This AI computer can beat students at SAT geometry questions

Researchers have created an artificial intelligence system capable of answering geometry SAT questions as well as the average high school junior. 

Ann Hermes/The Christian Science Monitor
Students at Boston Collegiate Charter High School review for a math test in June 2014. Researchers have developed an artificial intelligence system that could score just as well as these students on the SAT.

In 2014, the average SAT test taker correctly answered answered 49 percent of the test's math questions. Today, a new software program is now close to doing the same.

In a paper published Monday, researchers at the Allen Institute for Artificial Intelligence (AI2) and the University of Washington revealed that their artificial intelligence (AI) system, known as GeoSolver, or GeoS for short, is able to answer “unseen and unaltered” geometry problems on par with humans.  

According to a report released by College Board, the average SAT math score in 2014 was 513. Though GeoS has only been tested on geometry questions, if the system’s accuracy was extrapolated, GeoS would have scored a 500.

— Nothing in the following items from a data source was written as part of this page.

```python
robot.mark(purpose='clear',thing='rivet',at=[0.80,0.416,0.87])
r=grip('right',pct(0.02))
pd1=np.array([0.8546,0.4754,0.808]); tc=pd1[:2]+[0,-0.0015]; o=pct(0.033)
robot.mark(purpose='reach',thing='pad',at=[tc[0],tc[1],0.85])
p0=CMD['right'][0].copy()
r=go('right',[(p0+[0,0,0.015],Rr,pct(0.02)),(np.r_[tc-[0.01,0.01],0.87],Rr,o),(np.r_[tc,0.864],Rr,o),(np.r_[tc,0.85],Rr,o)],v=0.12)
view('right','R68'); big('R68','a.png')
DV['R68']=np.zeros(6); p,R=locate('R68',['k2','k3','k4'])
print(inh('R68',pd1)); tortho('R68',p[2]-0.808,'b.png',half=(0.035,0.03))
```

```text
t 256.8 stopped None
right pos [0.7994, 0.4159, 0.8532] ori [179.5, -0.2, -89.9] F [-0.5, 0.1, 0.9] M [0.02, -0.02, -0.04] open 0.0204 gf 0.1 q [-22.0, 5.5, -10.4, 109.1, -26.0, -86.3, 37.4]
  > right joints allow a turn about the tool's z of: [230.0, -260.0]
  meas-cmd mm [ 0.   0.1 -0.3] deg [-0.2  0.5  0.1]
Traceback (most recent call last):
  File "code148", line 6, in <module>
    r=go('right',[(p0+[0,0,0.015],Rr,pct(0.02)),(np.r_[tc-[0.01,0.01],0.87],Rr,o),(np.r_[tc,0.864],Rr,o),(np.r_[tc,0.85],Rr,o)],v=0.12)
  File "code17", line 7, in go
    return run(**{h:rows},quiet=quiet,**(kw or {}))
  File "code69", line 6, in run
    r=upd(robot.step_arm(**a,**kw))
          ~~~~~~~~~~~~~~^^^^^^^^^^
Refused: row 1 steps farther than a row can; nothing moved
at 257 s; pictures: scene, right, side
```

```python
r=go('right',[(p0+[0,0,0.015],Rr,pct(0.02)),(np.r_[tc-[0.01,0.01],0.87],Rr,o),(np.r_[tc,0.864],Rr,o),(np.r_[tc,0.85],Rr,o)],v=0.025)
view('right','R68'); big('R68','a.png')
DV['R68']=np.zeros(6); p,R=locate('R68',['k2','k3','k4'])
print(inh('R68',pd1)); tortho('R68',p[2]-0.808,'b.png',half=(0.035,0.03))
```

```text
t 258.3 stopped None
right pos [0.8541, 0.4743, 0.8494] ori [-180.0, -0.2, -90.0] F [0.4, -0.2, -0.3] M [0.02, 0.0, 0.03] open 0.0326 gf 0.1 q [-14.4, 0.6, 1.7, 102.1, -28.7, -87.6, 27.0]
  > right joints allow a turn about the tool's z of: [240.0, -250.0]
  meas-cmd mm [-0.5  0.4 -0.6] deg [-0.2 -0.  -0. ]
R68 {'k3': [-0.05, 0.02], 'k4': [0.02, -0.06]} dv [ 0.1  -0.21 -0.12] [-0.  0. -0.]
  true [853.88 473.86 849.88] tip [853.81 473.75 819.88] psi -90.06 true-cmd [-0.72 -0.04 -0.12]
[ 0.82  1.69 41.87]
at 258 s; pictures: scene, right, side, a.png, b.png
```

Using a combination of computer vision and natural language processing, GeoS can interpret diagrams and process text that it then feeds into a geometric solver that analyzes the input and selects the best multiple choice answer.

“Our method consists of two steps: interpreting a geometry question by deriving a logical expression that represents the meaning of the text and the diagram, and solving the geometry question by checking the satisfiablity of the derived logical expression,” write the researchers in their most recent paper.

The difficulty lies in analyzing the diagrams, which in the context of geometry problems, usually provide information missing from the textual descriptions.

In alignment with AI2’s mission of AI research for the common good, all of GeoS source code and test data is available online. You can also watch a demo of how GeoS works.

While the test results may not seem that impressive on their own, it’s important to consider how much work it takes to achieve even these “average” results.

“Much of what we understand from text and graphics is not explicitly stated, and requires far more knowledge than we appreciate," AI2 CEO Oren Etzioni said in a press release. "Creating a system to be able to successfully take these tests is challenging, and we are proud to achieve these unprecedented results."

GeoS is in fact, the first end-to-end system that can solve these types of plane geometry problems. But beyond that, GeoS signifies development in a machine's ability to reason as opposed to merely perceiving input and recognizing patterns, which AI systems such as Apple's Siri have advanced in recent years.

Many experts say we’re still years away from the biggest AI advances. “Although they can do some individual tasks as well as or even better than humans, technology still cannot approach the complex thinking that humans have,” says Microsoft Allison Linn.

But GeoS does represent significant progress, even if minimal in the grand scheme of AI.

There’s no doubt that replicating human intelligence is complicated, but “we’re taking baby steps in that direction,” wrote Fortune's Derrick Harris.